Despite their common reverence for him, there are some major differences in the Christian and Muslim tellings of Christ's history. Islam still holds that Jesus was born to a virgin Mary ( or Maryam, also an exalted figure dubbed one of the four perfect women in history by Muhammad) as a basically sinless child, that he brought the word of God to the world, and that he performed miracles. But they deny that he was the incarnation or son of God and that died on the cross to save us from our sins. Instead, he survived, they say, (the method is disputed) and was risen bodily to join god in heaven until the end of times. Also, for what it's worth, Muhammad apparently saw Jesus in a dream and described him as a long-haired, well-groomed, but brown-skinned man—differing from modern mainstream Christian depictions.
Some argue that this view of Christ is similar to the beliefs of early Christian sects. Muslim, Christian, and secular scholars alike claim that much of our current interpretation of the story of Christ (including the nature of his divinity and salvation of humanity) is embellishment added by theologians working in the Byzantine world 200 to 400 years after his death. But while Islam's Jesus may have been similar to the Jesus of early Christians, perhaps even Christian sects with whom Muhammad would have been contemporarily or historically familiar, the fact remains that there's a blasphemous (from both faiths' points of view) difference in narratives.
Virgin and Child with angels and Sts. George and Theodore. Icon from around 600, from Saint Catherine's Monastery in Egypt.
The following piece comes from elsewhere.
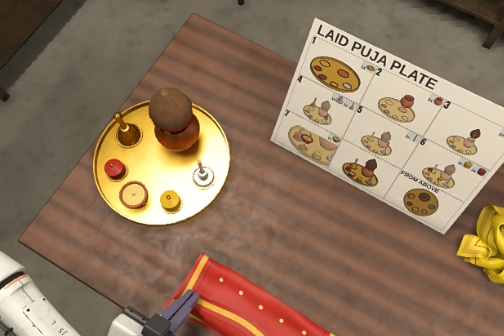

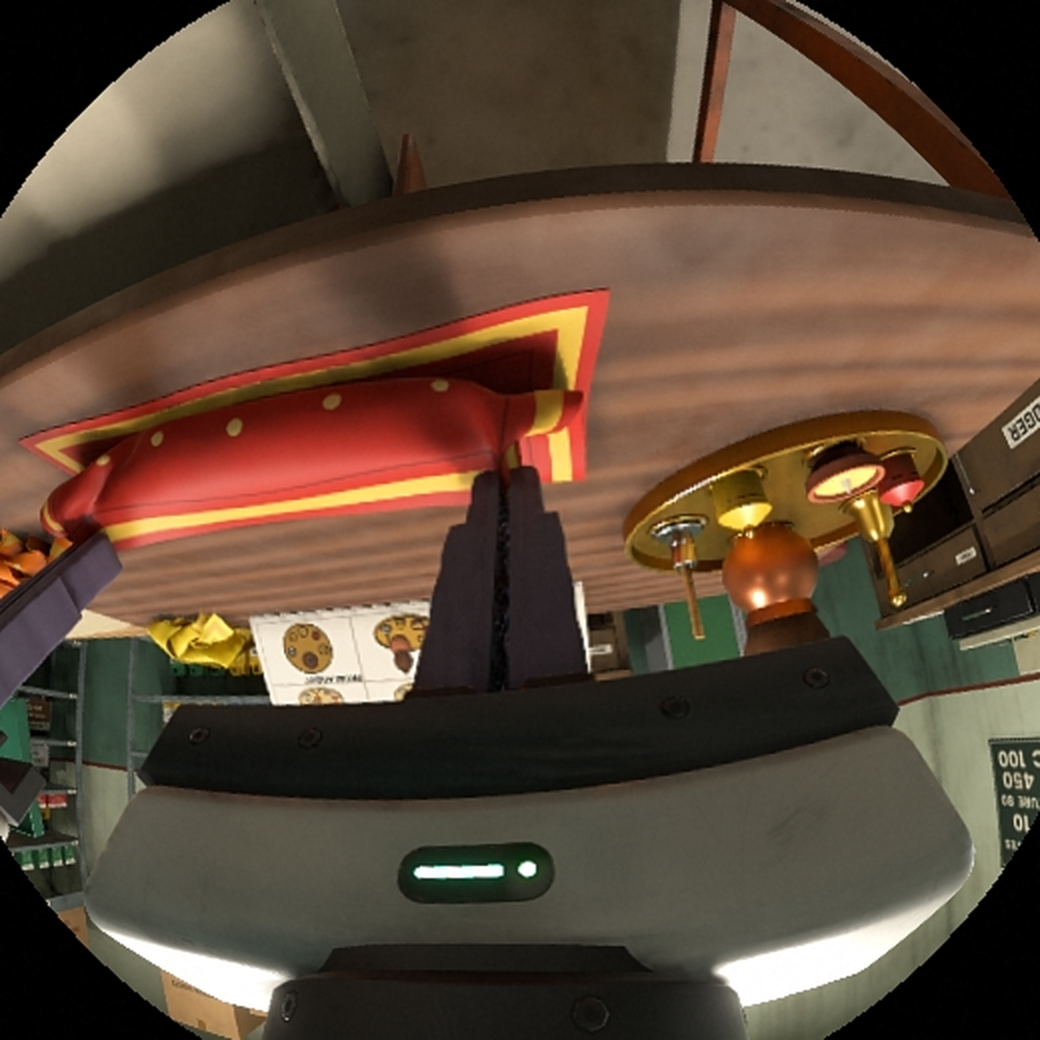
Even if he's not the world savior, Muslims venerate Jesus as a key exemplar of a number of different religious lifestyles. The only known unmarried and childless prophet in Islam, he's seen as a model of asceticism. He's also viewed as a pillar of Islamic mysticism because of the miracles he enacted. And he's a paragon of social justice because he championed reform and compassion.
He's also, as in Christianity, a key figure in Islamic eschatology. According to a number of generally accepted Hadith, when the end times approach, Jesus will descend from his place in heaven (as a mortal man who will eventually die a natural death) to gather the faithful and oppose the Islamic version of the antichrist. Although no one's supposed to know when the apocalypse will come, that hasn't stopped Muslims from speculating like crazy. Saritoprak found over 100 books written throughout history by Islamic scholars on the role of Jesus in the end days, debating the time of his coming and all the details of his arrival. As you might imagine, in times of great chaos and confrontation with Christians ( think the Crusades), claiming that their connection to Jesus—especially the eschatological Jesus who will help Muslims in their time of need—is more legitimate than that of Christians can become especially important.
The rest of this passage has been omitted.